Отряд направлялся мелким рысистым аллюром к большому пустырю, простиравшемуся вдоль стен древнего турнельского дворца. Там капитан дал приказ основаться, потом послал двенадцать человек под начальством корнета на разведку, а сам расставил при входе в соседние улицы часовых, которым приказано было держать наготове тлеющие пальники, словно перед лицом врага. Приняв эти меры чрезвычайной предосторожности, он снова вернулся к голове эскадрона.

— Сержант, — сказал он тоном более повелительным и строгим, чем обыкновенно.

Старый кавалерист в шляпе с золотым галуном и с перевязью, покрытой шитьем, почтительно подошел к начальнику.

— Вся ли конница имеет пальники?

— Да, капитан.

— Есть ли порох в пороховницах? Все ли запаслись достаточным количеством пуль?

— Да, капитан.

— Хорошо! — он пустил вдоль фронта маленького отряда свою лошадь шагом.
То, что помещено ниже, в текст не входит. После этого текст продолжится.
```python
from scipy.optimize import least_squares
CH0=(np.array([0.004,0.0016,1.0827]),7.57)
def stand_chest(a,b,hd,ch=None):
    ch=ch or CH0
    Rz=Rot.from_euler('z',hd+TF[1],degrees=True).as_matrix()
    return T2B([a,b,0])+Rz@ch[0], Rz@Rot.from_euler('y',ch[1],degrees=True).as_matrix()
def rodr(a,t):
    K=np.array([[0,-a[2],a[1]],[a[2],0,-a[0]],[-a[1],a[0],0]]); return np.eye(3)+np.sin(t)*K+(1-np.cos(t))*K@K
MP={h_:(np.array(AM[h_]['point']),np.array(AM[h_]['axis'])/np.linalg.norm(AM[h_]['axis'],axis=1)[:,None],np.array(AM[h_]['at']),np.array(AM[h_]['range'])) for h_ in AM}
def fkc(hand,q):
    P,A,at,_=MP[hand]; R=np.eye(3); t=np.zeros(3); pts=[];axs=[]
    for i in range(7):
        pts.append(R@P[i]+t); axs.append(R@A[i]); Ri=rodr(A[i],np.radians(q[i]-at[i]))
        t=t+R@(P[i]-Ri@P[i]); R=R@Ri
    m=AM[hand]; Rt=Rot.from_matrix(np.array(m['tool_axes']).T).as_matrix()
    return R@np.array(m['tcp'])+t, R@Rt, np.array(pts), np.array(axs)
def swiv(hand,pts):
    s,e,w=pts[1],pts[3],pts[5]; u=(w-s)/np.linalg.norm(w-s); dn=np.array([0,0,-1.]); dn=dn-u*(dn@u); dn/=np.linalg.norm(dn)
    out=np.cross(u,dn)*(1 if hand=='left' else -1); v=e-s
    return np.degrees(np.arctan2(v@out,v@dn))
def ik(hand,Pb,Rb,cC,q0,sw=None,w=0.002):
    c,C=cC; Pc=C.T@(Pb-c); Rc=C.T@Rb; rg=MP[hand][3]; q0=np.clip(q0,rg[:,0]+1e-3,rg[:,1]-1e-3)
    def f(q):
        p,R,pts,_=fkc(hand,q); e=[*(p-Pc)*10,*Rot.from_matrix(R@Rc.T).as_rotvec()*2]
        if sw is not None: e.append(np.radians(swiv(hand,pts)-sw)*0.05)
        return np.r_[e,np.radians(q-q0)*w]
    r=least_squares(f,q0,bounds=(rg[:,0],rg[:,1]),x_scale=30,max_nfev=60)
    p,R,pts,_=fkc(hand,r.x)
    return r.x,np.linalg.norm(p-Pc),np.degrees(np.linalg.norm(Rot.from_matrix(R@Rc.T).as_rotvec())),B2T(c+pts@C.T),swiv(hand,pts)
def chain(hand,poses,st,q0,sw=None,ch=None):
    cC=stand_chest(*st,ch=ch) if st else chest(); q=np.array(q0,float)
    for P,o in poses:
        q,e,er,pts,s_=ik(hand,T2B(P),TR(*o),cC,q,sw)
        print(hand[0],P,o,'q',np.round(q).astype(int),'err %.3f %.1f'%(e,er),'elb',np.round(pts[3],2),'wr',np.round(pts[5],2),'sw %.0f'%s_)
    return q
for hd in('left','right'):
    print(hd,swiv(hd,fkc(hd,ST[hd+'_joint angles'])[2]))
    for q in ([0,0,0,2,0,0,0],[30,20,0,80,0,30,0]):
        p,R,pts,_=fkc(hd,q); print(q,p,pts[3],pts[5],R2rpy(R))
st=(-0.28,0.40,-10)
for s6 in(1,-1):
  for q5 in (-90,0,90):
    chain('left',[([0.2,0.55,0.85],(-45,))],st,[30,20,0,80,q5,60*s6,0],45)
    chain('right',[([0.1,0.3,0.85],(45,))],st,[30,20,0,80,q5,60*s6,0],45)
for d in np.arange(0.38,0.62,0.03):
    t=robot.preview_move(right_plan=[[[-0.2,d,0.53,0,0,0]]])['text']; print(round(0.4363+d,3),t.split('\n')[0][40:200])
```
Сержант следовал за ним на дистанции, равной длине одной лошади. Он заметил, что капитан не в духе, и не смел подъехать ближе. Наконец, набравшись храбрости, он решился спросить:

— Капитан, разрешите засыпать корму лошадям, ведь они с утра не имели дачи.

— Нет.

— Пригоршню овса, ведь это одна минута.

— Приказываю не разнуздывать ни одной лошади.

— Это потому, что нам предстоит нынче ночью работа… как говорят… что, может быть…

Офицер сделал нетерпеливый жест.

— Вернись на свое место, — сказал он сухо и продолжал свою поездку.

Сержант вернулся в ряды солдат.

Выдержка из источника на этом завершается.